The first was Cezanne. Fascinated by the Frenchman’s notorious
perseverance in the face of failure, and inspired by his unique
command of spatial relationships, Gorky copied his paintings from
books and public collections. The first room of the show brims with
Cezanne lookalikes, including a slightly surreal rendering of Staten
Island as a suburb of Aix-en-Provence, with eucalyptus trees swaying
between ochre roofs and limpid Mediterranean skies.

By 1927, Gorky had switched allegiances. "I feel Picasso running
through my fingertips," he announced. The stark linearity of the
Spaniard’s neo-classical period inspired "The Artist and his Mother",
Gorky’s tender, tragic self-portrait with the parent who perished
in his arms. Fortunately, he had found himself a fantastically
chameleonic role model, which allowed him to produce a broad range
of tributes. "Organization", for example, is an ambitious reaction
to his idol’s surreal "Studio" of 1927-28. In it, Gorky mimics the
stylistic quirks, the signature distortions, the grid-like structure
and use of black lines to map out the composition. "If he drips,
I drip," Gorky supposedly declared.

As Picasso darted from synthetic cubism to linear classicism, Gorky
sprinted right behind. If Picasso did Ingres, Gorky did Picasso doing
Ingres. As Picasso dodged between abstraction and representation,
Gorky descended into multiple personality disorder, channelling
Picasso, Leger, Kandinsky, Miro and de Chirico all at once.

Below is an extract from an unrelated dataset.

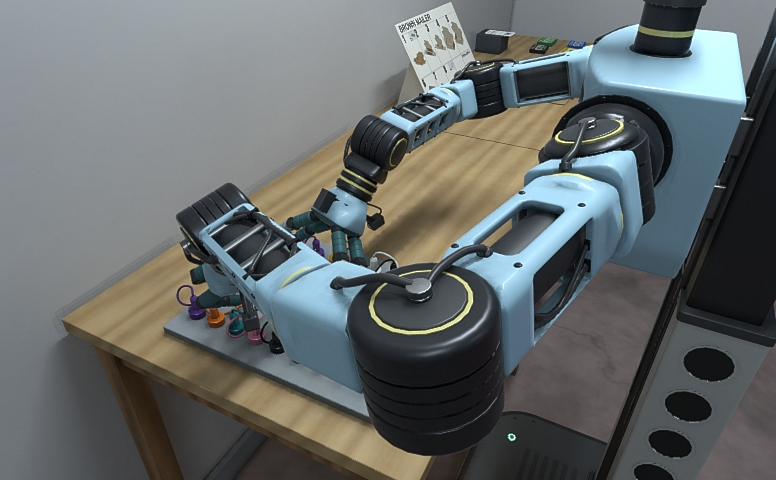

Gorky was a terrific draughtsman, though, with an imaginative eye and
meticulous technique and, by the 1940s, the multi-mentored disciple
had come into his own as the author of lavish symphonies of line and
colour. "The Liver is the Cock’s Comb", the masterpiece of Gorky’s
maturity, vibrates with warbling crimsons, oranges and golds, its
abstruse codes buried beneath layers of shimmering hues. "The Scent
of Apricots on the Fields" (1944) remakes Cezanne in molten washes
of citrus and mauve. Yet underlining those biomorphic swirls lay the
strokes of Gorky’s vigorous pencil. He overlaid linear, even academic
studies with opulent whorls of paint.

Gorky both invites and repels our efforts to understand his imagery.

Curvaceous and fleshy, intermittently jittery and languorous, it
implies specific meanings that we strain to decipher. But the work’s
power springs precisely from its elusiveness.

Even at his creative peak, Gorky was still looking and learning from
others. By the 1940s, it was the Surrealists, who arrived from Europe
hauling a darker, spikier conception of life’s snares. Gorky’s joyful
canvases began to brim with vampiric symbols of female sexuality
and erotic horror. The Surrealist sensibility chimed with Gorky’s
darkening temper. In January 1946, a studio fire destroyed a trove
of his work. In March, he was diagnosed with cancer and underwent
surgery. In June 1948, a car crash fractured his neck and left his
painting arm temporary useless. Soon afterwards, his wife slept with
his best friend. These events took their toll on his already fragile
psyche. He hanged himself in 1948.

Gorky may have mined and even mimed the discoveries of his
contemporaries, but he had his own singular flair. He could draw
better than almost any of them and he had an unrivalled sense of
colour. This retrospective makes clear that style is merely a form
of language, not its content. And just as Gorky adopted English, the
language of his new home, he also adapted his colleagues’ techniques,
using them to speak with his own inalienable passion.